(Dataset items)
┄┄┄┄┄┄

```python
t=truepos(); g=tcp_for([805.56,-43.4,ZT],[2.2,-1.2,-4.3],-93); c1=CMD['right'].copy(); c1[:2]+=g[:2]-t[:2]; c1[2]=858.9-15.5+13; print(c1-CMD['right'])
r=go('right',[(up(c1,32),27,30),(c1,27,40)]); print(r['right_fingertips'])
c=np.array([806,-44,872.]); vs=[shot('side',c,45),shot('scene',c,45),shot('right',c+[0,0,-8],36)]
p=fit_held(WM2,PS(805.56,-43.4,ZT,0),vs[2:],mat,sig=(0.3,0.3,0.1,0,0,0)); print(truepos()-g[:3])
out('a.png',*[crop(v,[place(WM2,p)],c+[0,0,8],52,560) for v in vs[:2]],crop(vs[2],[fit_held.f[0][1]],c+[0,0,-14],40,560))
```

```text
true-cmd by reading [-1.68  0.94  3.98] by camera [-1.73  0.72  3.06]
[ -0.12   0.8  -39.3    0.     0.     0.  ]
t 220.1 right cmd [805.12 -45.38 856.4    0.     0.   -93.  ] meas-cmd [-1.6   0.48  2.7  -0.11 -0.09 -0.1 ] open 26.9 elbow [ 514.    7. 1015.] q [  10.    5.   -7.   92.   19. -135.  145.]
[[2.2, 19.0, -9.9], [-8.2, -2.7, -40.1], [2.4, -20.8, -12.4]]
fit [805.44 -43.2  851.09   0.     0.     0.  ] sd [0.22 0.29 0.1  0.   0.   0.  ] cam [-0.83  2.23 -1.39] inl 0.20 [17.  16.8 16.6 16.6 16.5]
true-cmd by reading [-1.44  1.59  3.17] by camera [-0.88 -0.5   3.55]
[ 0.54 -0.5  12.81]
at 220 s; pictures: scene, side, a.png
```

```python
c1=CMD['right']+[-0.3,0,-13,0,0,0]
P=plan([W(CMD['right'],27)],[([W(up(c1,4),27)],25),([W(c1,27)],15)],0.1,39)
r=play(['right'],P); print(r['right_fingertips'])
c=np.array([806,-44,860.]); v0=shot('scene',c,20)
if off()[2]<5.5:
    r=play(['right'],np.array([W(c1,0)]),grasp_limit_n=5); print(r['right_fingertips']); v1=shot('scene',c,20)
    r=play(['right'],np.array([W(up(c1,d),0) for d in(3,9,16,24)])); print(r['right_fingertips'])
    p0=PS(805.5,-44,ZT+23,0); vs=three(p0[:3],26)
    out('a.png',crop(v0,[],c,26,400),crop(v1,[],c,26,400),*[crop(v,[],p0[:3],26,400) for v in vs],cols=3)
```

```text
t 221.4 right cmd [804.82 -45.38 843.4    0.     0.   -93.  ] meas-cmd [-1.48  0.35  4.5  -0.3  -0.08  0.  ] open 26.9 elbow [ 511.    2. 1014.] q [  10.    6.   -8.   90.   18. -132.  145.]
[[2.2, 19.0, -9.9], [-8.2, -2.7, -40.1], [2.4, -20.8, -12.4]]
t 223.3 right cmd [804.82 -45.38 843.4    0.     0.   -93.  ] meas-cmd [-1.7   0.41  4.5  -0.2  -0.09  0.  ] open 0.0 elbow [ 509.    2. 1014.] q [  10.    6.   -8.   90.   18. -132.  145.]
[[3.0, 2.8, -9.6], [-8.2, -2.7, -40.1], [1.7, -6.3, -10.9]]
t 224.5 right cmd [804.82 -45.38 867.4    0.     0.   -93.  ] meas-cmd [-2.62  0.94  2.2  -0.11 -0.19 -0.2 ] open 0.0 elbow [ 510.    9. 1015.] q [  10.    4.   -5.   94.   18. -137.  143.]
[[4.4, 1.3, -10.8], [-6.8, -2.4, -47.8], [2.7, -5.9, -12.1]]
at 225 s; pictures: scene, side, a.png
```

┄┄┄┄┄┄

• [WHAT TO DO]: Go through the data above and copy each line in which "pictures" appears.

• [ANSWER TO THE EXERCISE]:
at 220 s; pictures: scene, side, a.png
at 225 s; pictures: scene, side, a.png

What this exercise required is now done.